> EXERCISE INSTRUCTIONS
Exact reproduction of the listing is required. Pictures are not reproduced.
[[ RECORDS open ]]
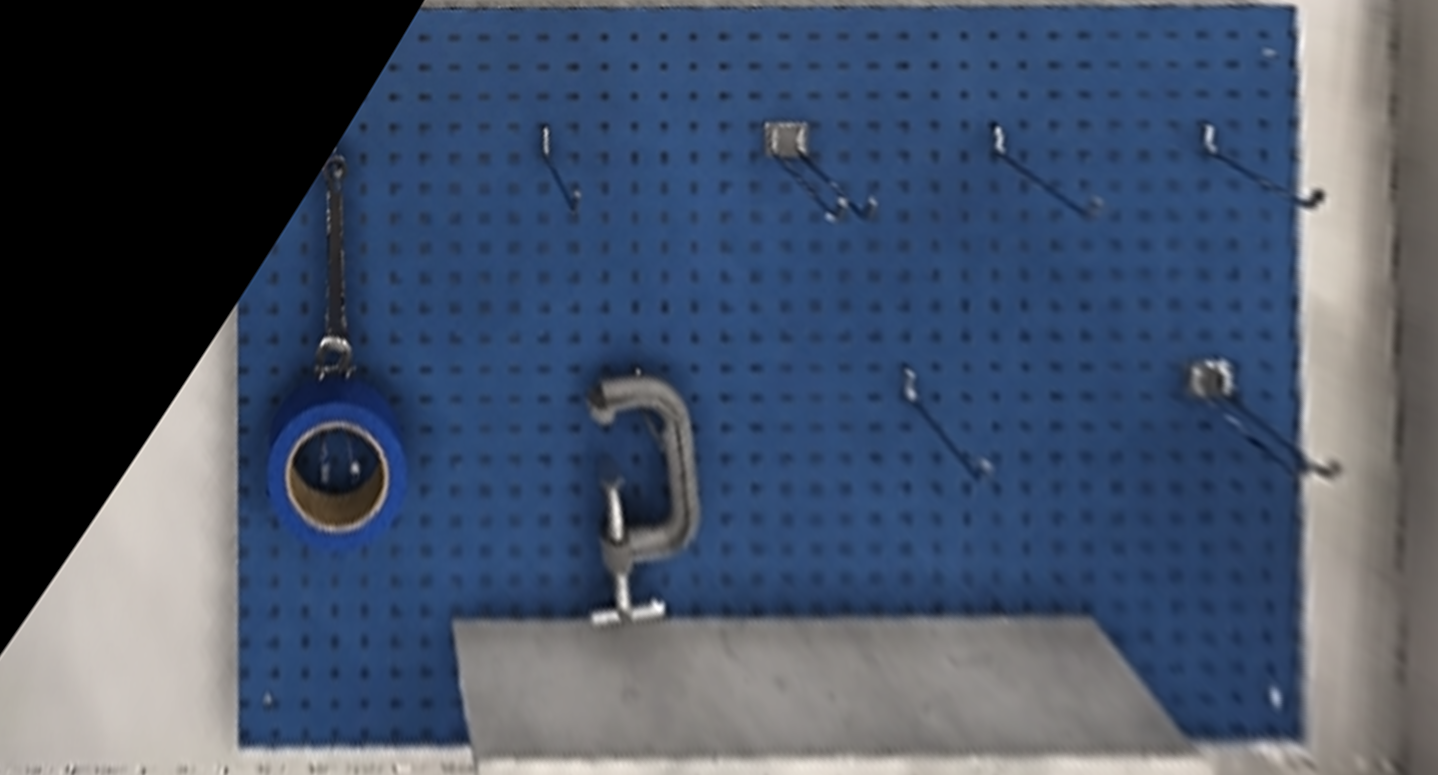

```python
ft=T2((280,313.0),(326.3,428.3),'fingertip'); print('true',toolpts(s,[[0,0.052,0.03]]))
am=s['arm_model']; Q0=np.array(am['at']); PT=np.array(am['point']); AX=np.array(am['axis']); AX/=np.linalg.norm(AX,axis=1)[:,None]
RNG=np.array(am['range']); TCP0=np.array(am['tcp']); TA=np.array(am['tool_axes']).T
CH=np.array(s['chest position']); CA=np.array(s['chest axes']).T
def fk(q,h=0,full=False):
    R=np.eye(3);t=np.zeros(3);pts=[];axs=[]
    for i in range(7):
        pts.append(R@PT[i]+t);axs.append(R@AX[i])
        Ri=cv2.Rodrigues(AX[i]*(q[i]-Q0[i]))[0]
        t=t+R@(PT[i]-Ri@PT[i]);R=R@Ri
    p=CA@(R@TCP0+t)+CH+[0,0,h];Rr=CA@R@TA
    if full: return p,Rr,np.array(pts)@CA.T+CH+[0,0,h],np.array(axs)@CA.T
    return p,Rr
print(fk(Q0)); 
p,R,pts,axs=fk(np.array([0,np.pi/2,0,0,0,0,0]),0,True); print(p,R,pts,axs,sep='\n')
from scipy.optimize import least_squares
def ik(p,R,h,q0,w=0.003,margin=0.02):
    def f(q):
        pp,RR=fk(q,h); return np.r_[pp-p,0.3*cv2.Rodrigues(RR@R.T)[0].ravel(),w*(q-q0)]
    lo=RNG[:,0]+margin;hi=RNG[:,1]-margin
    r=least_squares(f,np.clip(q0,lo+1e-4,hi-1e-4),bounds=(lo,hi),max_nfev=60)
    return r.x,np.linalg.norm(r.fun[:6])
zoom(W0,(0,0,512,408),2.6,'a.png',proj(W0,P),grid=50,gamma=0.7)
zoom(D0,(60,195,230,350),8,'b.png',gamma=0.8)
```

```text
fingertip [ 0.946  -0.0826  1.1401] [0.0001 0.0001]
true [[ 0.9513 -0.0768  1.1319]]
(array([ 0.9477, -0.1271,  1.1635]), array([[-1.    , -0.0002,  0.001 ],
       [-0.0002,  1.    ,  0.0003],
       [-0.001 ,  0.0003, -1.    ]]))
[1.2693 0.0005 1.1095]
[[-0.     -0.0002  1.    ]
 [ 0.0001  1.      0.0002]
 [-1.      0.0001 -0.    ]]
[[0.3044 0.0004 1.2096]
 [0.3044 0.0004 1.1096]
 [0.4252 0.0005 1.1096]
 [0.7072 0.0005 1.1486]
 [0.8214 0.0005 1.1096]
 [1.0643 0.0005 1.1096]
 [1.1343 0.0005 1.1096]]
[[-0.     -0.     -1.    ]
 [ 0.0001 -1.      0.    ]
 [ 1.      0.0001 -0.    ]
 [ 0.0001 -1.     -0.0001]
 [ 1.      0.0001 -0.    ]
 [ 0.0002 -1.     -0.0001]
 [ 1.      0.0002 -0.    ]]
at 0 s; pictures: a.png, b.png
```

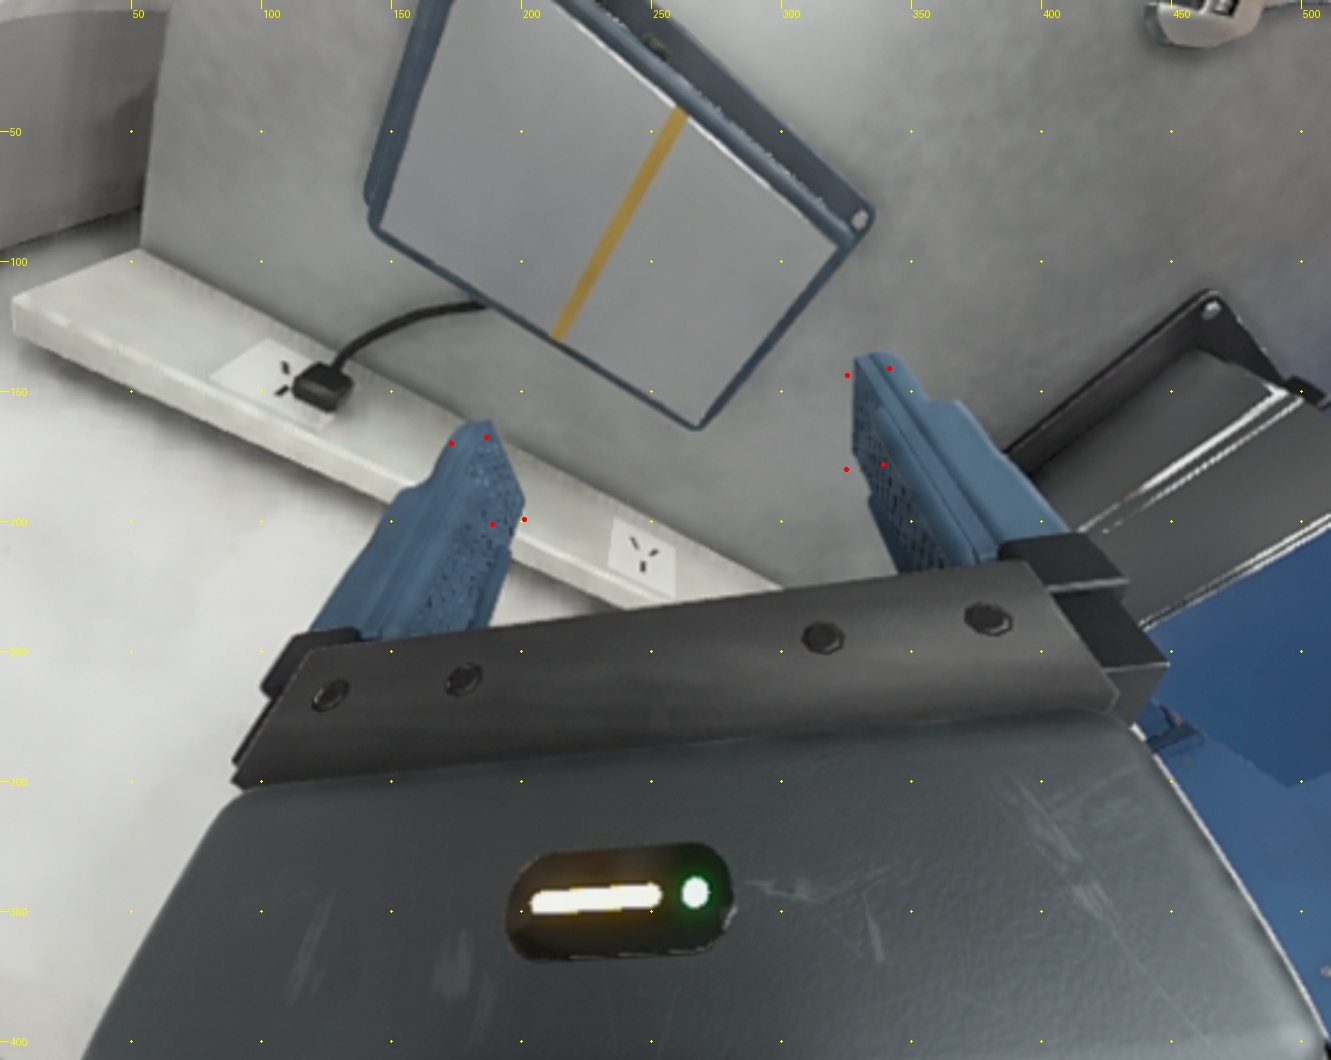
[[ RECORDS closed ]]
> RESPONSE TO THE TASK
```python
ft=T2((280,313.0),(326.3,428.3),'fingertip'); print('true',toolpts(s,[[0,0.052,0.03]]))
am=s['arm_model']; Q0=np.array(am['at']); PT=np.array(am['point']); AX=np.array(am['axis']); AX/=np.linalg.norm(AX,axis=1)[:,None]
RNG=np.array(am['range']); TCP0=np.array(am['tcp']); TA=np.array(am['tool_axes']).T
CH=np.array(s['chest position']); CA=np.array(s['chest axes']).T
def fk(q,h=0,full=False):
    R=np.eye(3);t=np.zeros(3);pts=[];axs=[]
    for i in range(7):
        pts.append(R@PT[i]+t);axs.append(R@AX[i])
        Ri=cv2.Rodrigues(AX[i]*(q[i]-Q0[i]))[0]
        t=t+R@(PT[i]-Ri@PT[i]);R=R@Ri
    p=CA@(R@TCP0+t)+CH+[0,0,h];Rr=CA@R@TA
    if full: return p,Rr,np.array(pts)@CA.T+CH+[0,0,h],np.array(axs)@CA.T
    return p,Rr
print(fk(Q0)); 
p,R,pts,axs=fk(np.array([0,np.pi/2,0,0,0,0,0]),0,True); print(p,R,pts,axs,sep='\n')
from scipy.optimize import least_squares
def ik(p,R,h,q0,w=0.003,margin=0.02):
    def f(q):
        pp,RR=fk(q,h); return np.r_[pp-p,0.3*cv2.Rodrigues(RR@R.T)[0].ravel(),w*(q-q0)]
    lo=RNG[:,0]+margin;hi=RNG[:,1]-margin
    r=least_squares(f,np.clip(q0,lo+1e-4,hi-1e-4),bounds=(lo,hi),max_nfev=60)
    return r.x,np.linalg.norm(r.fun[:6])
zoom(W0,(0,0,512,408),2.6,'a.png',proj(W0,P),grid=50,gamma=0.7)
zoom(D0,(60,195,230,350),8,'b.png',gamma=0.8)
```

```text
fingertip [ 0.946  -0.0826  1.1401] [0.0001 0.0001]
true [[ 0.9513 -0.0768  1.1319]]
(array([ 0.9477, -0.1271,  1.1635]), array([[-1.    , -0.0002,  0.001 ],
       [-0.0002,  1.    ,  0.0003],
       [-0.001 ,  0.0003, -1.    ]]))
[1.2693 0.0005 1.1095]
[[-0.     -0.0002  1.    ]
 [ 0.0001  1.      0.0002]
 [-1.      0.0001 -0.    ]]
[[0.3044 0.0004 1.2096]
 [0.3044 0.0004 1.1096]
 [0.4252 0.0005 1.1096]
 [0.7072 0.0005 1.1486]
 [0.8214 0.0005 1.1096]
 [1.0643 0.0005 1.1096]
 [1.1343 0.0005 1.1096]]
[[-0.     -0.     -1.    ]
 [ 0.0001 -1.      0.    ]
 [ 1.      0.0001 -0.    ]
 [ 0.0001 -1.     -0.0001]
 [ 1.      0.0001 -0.    ]
 [ 0.0002 -1.     -0.0001]
 [ 1.      0.0002 -0.    ]]
at 0 s; pictures: a.png, b.png
```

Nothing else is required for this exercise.